Altech’s 75 per cent owned German subsidiary, Altech Industries Germany, or “AIG”, who will oversee the project in country, holds the golden ticket for exclusive use of Altech’s propriety battery materials coating technology within the European Union.
The company says the pilot plant will be installed in the Schwarze Pumpe Dock 3 facility neighbouring AIG’s recently acquired 14 hectare industrial site within the Schwarze Pumpe Industrial Park. Altech previously reported the site has been earmarked for the future development of a proposed 10,000 tonne per annum high purity alumina battery materials coating plant that is currently the subject of a preliminary feasibility study.
Plans are also afoot to build an onsite laboratory that Altech says will allow it to make the rapid tweaks and adjustments necessary to ensure product purity and enable changes in processing parameters to be modified quickly as required.

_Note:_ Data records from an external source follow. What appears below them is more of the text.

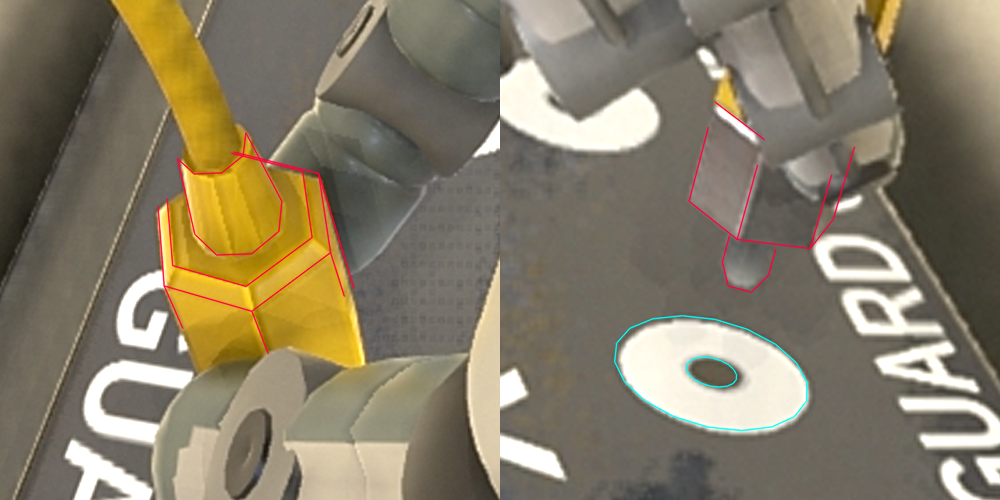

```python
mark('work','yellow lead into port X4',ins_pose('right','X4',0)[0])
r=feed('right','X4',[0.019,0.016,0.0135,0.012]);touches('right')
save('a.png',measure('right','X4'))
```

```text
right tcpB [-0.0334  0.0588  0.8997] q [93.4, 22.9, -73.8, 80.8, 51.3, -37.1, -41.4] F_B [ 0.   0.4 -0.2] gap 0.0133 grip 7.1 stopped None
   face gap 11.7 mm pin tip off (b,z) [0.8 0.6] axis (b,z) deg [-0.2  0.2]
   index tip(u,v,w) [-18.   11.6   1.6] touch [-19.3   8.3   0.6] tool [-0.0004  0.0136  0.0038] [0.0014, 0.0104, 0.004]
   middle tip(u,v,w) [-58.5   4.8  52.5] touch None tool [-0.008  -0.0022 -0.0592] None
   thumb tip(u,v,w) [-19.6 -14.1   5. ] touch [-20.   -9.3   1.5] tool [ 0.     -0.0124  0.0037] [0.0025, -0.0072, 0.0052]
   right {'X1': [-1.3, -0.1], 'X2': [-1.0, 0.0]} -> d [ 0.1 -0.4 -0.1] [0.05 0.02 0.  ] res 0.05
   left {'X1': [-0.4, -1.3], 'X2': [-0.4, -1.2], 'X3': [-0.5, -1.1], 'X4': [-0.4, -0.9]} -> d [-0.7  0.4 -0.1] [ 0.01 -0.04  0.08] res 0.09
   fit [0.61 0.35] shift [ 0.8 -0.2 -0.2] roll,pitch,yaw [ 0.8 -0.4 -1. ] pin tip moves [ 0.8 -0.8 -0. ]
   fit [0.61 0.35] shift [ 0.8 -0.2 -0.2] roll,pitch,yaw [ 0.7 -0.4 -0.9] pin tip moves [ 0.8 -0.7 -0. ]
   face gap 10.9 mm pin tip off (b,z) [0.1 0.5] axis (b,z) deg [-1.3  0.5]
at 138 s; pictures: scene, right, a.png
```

The company says final product purity is vital in the production chain and a key driver in selecting process equipment and the main materials of construction.
Altech is aiming to demonstrate that its process consistently hits the purity targets prior to optimising equipment design and process parameters for a full-scale commercial production plant.
The final product from the pilot plant will produce customer samples for testing and qualification.
With production sites for Volkswagen, BMW, Porsche, Daimler and Tesla conveniently located in the same Saxony-based industrial park, Altech looks set to have a string of possible customers within cooee that could potentially test its product.
Altech’s proprietary battery materials alumina coating technology has been hailed as a technical breakthrough cracking the “silicon barrier” to successfully produce a series of lithium-ion battery anode materials with 30 per cent more capacity than conventional graphite only anode materials.
Silicon has about ten times the energy retention capacity when compared to conventional graphite only anode material, according to Altech.
Electric vehicle heavyweight, Tesla recently declared the implementation of more silicon in battery anodes is a critical step to reducing the cost of lithium-ion batteries and improving their energy density.
A recent report by leading international provider of business research, BloombergNEF determined that some 58 per cent of all new manufactured vehicles by 2040 are projected to be either electric or hybrid. In Germany alone, electric vehicles are forecast to make up nearly 40 per cent of total sales by 2025, the report concluded.
With the rapid electrification of the world’s motorised fleet, a game changing technological breakthrough and a German-based operation strategically located on the doorstep of the European Union, Altech looks well poised on the precipice of the lithium-ion battery boom.